Reporter: Rahma Anjaeni | Editor: Tendi Mahadi
KONTAN.CO.ID - JAKARTA. Pemerintah telah kembali memperlebar defisit Anggaran Pendapatan dan Belanja Negara (APBN) tahun 2020 ke level 6,34% atau setara dengan Rp 1.039,2 triliun terhadap produk domestik bruto (PDB).
Penambahan defisit APBN ini, sejalan dengan sanya tambahan stimulus untuk konsumsi, usaha kecil mikro dan menengah (UMKM), serta stimulus bagi Badan Usaha Milik Negara (BUMN).
Baca Juga: Ada syarat NPWP dalam subsidi bunga kredit untuk UMKM, ini alasannya
Ekonom Institute for Development of Economics and Finance (Indef) Abra P. G. Talattov mengatakan, dikarenakan pemberian stimulus bagi BUMN dapat memberikan banyak dampak pada pelebaran defisit, maka ia mengimbau agar pemerintah bisa lebih berhati-hati dalam pelaksanaannya.
"Jadi pemerintah dalam pemberian stimulus khususnya ke BUMN memang perlu hati-hati, karena nanti akan ada komplikasi juga ke pelebaran defisit APBN yang sampai tiga tahun mendatang diperbolehkan lebih dari 3% terhadap PDB," ujar Abra di dalam diskusi secara daring, Rabu (10/6).
Menurut Abra, meskipun pemerintah ingin mendukung BUMN dengan memberikan stimulus, tetapi pemerintah juga perlu untuk melihat capaian ataupun kinerja BUMN terhadap perekonomian nasional, khususnya dalam beberapa tahun terakhir.
Ia menjelaskan, apabila melihat rasio laba bersih BUN terhadap PDB nasional terlihat bahwa angkanya relatif selalu mengalami penurunan.

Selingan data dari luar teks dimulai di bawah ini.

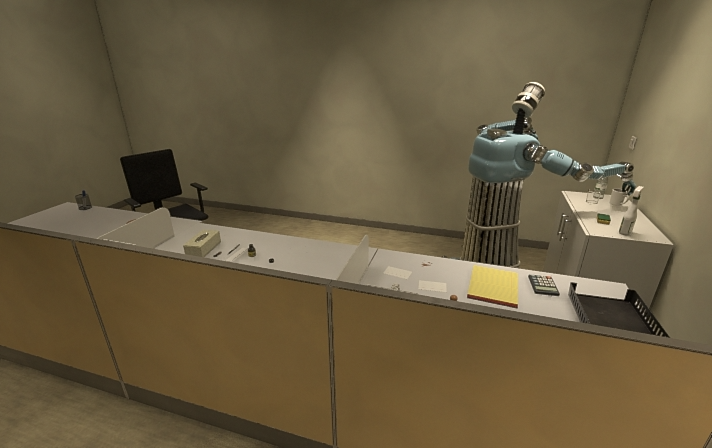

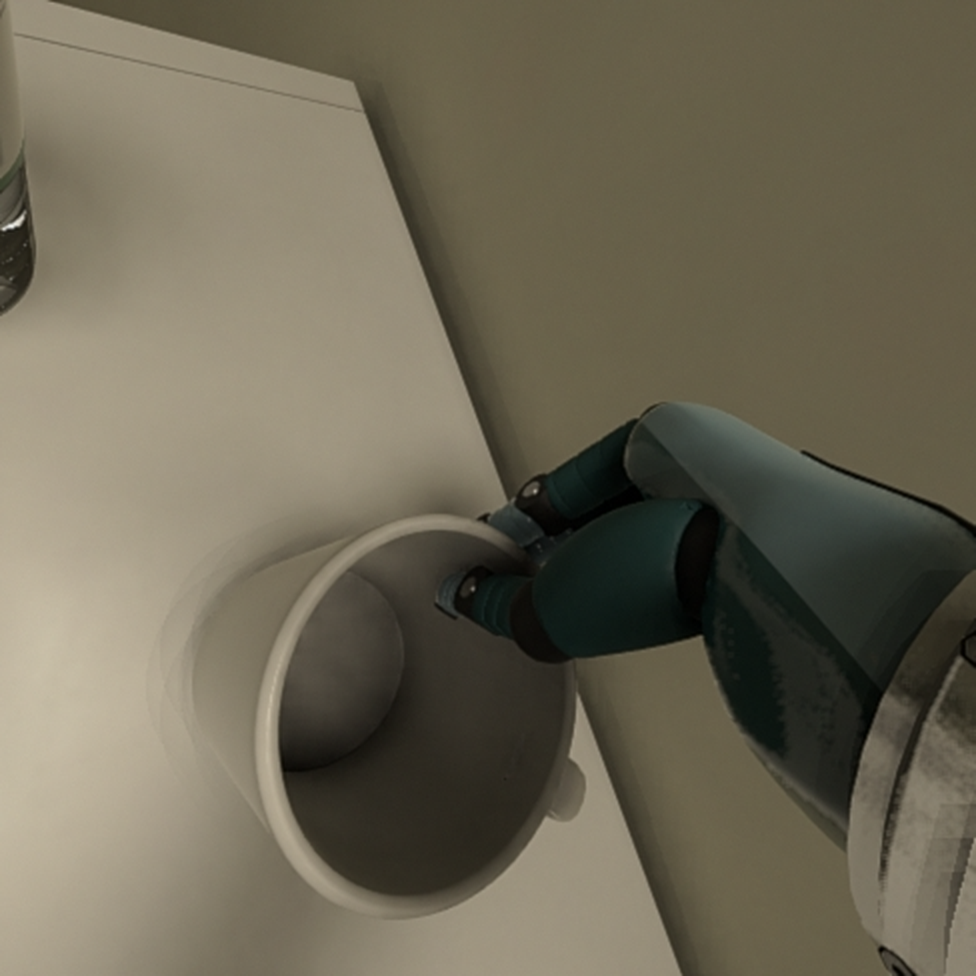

Secara rinci, rasio laba bersih BUMM terhadap PDB di tahun 2014 adalah sebesar 1,5%, tahun 2015 sebesar 1,0%, tahun 2016 sebesar 1,4%, tahun 2017 sebesar 1,4%, dan tahun 2018 kembali menurun ke 1,0%. Selain itu, total ekuitas BUMN terhadap PDB juga relatif stagnan pada dua tahun terakhir.

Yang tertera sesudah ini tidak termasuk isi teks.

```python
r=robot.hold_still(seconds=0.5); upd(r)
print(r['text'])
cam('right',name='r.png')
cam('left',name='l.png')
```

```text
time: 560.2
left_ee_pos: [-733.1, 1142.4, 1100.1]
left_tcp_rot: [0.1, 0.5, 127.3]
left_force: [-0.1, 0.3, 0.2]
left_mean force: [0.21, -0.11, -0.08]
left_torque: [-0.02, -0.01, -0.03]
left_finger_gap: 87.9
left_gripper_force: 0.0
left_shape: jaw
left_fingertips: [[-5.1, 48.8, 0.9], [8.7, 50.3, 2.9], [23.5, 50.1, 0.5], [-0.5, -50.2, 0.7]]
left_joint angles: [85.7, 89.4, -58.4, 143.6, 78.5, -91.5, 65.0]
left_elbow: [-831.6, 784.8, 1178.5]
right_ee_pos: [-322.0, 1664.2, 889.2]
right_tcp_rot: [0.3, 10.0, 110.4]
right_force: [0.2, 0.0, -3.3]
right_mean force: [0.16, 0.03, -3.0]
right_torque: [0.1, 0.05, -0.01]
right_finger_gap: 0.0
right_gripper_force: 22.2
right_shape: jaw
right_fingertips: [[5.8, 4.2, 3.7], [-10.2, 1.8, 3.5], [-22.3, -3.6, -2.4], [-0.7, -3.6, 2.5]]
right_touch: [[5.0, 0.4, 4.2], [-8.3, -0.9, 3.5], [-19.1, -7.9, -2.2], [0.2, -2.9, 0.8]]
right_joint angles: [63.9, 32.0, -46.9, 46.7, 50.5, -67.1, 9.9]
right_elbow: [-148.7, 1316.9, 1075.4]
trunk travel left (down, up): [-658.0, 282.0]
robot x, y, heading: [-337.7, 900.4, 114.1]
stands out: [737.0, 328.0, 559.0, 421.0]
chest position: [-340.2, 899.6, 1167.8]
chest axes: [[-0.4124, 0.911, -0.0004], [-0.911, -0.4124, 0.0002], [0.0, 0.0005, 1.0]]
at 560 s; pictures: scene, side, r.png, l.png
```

Baca Juga: Bagikan dividen Rp 3,65 triliun, rasio dividen Bukit Asam (PTBA) capai 90%
Kemudian, berdasarkan data yang dihimpun dari PwC Strategy dan Analysis tahun 2014, kontribusi BUMN kontribusi BUMN Indonesia terhadap PDB nasional jumlahnya relatif kecil, yaitu hanya sekitar 1,3%. Berbeda dengan kontribusi Temasek atau superholding Singapura yang kontribusi terhadap PDB-nya sebesar 5%, serta BUMN China dengan kontribusi terhadap PDB-nya sebesar 3,1%.

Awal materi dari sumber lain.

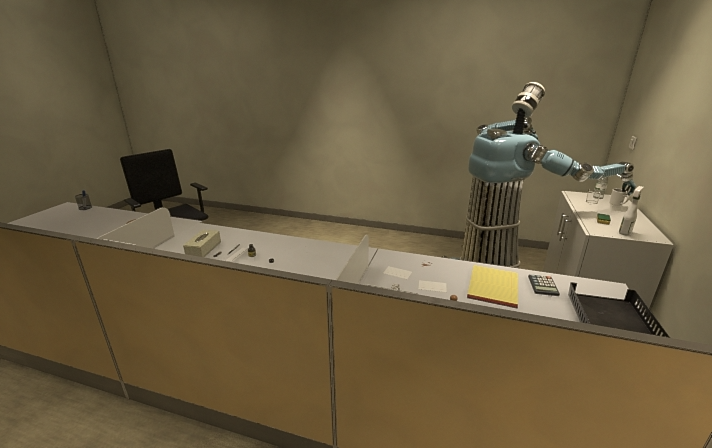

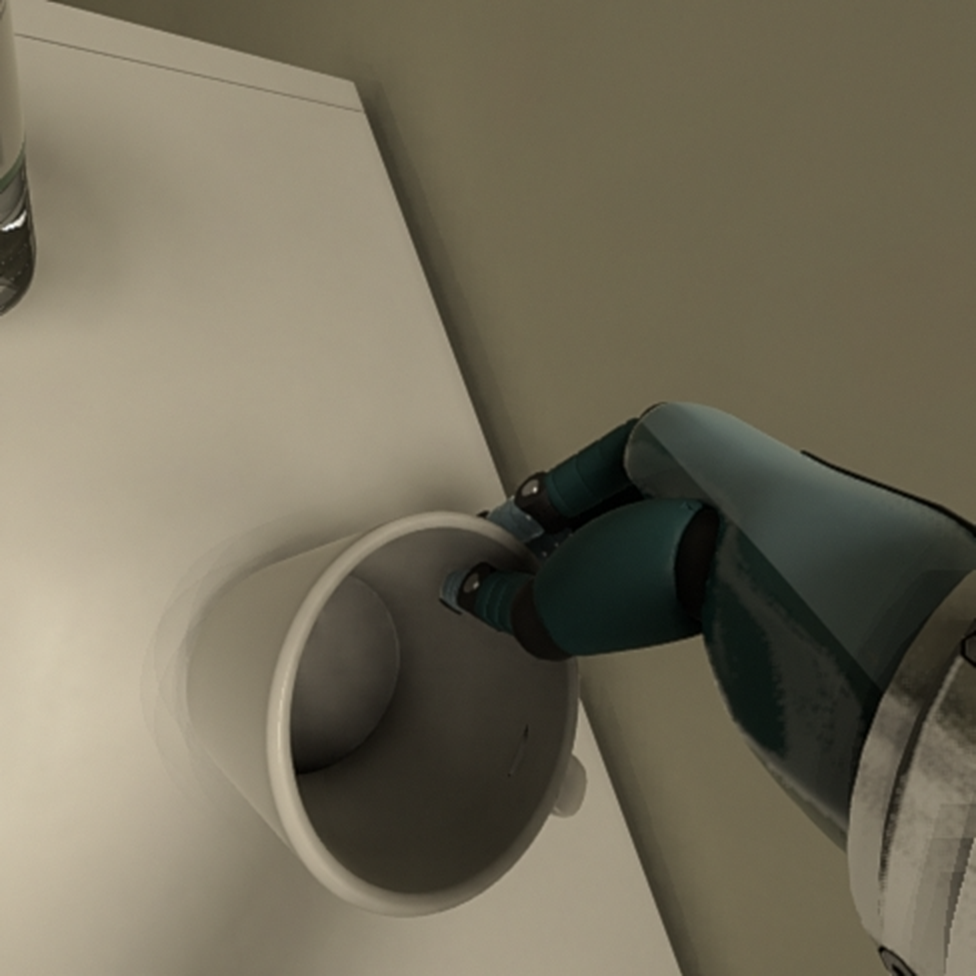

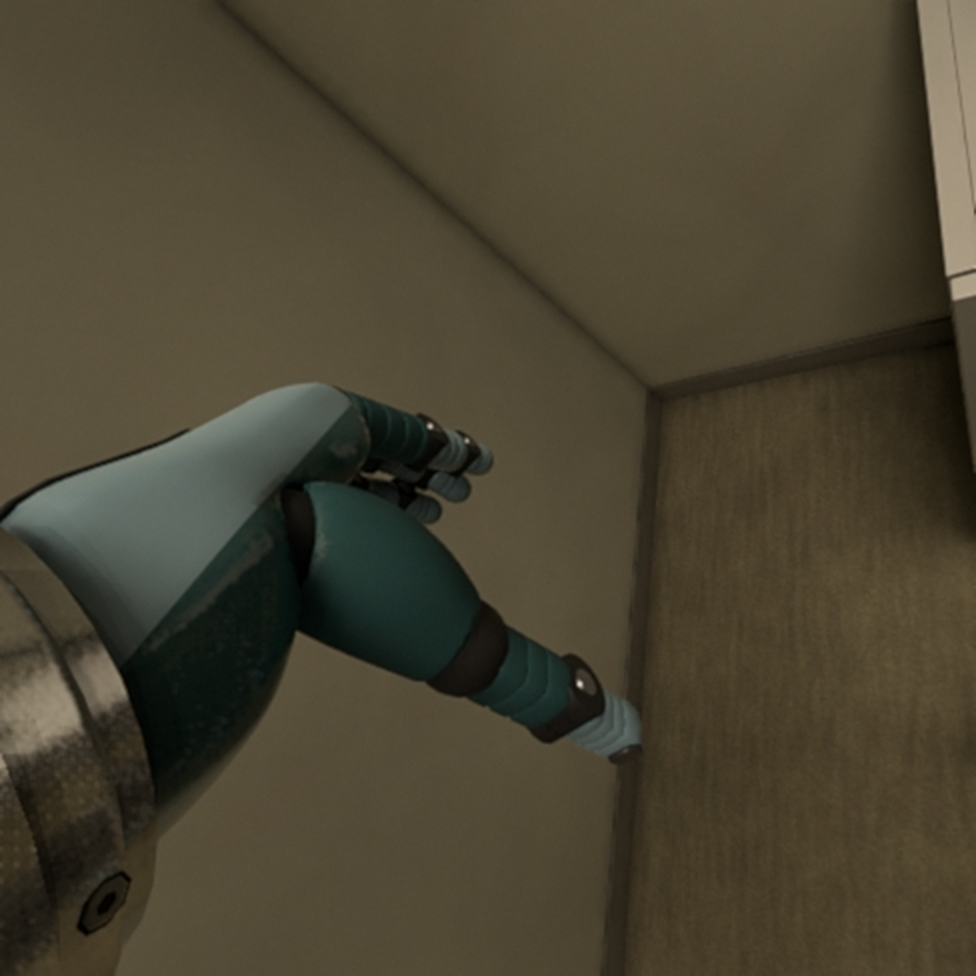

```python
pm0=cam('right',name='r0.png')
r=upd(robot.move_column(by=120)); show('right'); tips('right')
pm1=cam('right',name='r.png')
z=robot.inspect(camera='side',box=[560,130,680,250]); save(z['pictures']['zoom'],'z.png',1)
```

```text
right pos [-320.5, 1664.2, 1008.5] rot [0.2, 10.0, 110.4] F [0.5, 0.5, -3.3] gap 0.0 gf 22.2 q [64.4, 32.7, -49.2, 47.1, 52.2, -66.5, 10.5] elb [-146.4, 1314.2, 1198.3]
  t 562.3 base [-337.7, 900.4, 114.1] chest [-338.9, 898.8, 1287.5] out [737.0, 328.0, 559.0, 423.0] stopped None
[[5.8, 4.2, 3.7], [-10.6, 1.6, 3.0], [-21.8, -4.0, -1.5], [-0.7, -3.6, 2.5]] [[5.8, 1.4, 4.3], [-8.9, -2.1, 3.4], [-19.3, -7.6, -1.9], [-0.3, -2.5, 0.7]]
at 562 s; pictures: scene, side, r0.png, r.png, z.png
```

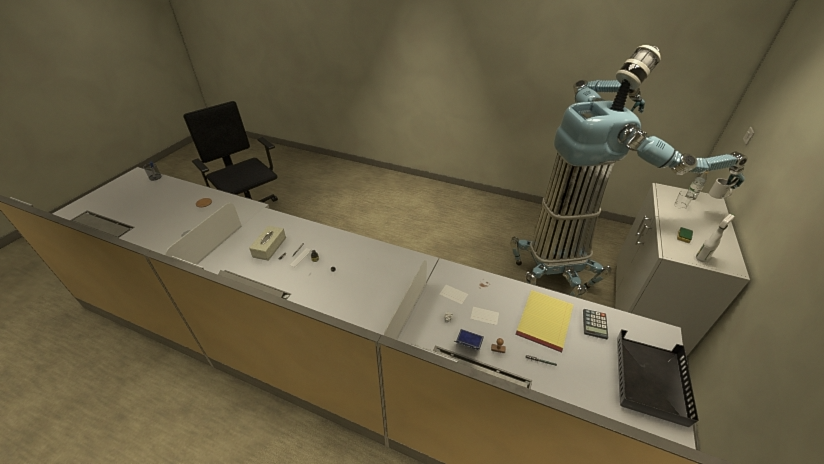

"Ini menunjukkan bahwa memang kontribusi BUMN terhadap perekonomian nasional masih relatif masih tertinggal apabila dibandingkan dengan BUMN di negara lain," ungkapnya.
Begitu pula dengan kontribusi BUMN terhadap APBN yang dilihat melalui pajak, dividen, dan Penerimaan Negara Bukan Pajak (PNBP). Apabila dilihat kontribusinya secara berurutan pada tahun 2015 adalah sebesar Rp 303 triliun, tahun 2016 sebesar Rp 309 triliun, tahun 2017 sebesar Rp 354 triliun, dan tahun 2018 sebesar Rp 422 triliun.
Baca Juga: DPR: Konsep klasterisasi BUMN perlu dijalankan dan dievaluasi satu tahun ke depan
Meskipun pada data terakhir kontribusi BUMN terhadap APBN meningkat cukup tajam, tetapi Abra menilai kontribusi di tahun ini akan menurun drastis. Hal ini sejalan dengan adanya pemangkasan dividen karena banyak BUMN yang tertekan akibat pandemi Covid-19.
"Jadi kesimpulannya stimulus yang diberikan kepada BUMN ini memang harus dipenuhi kehati-hatian dari pemerintah, karena ini akan berdampak kepada pelebaran defisit APBN kita ke depannya," kata Abra.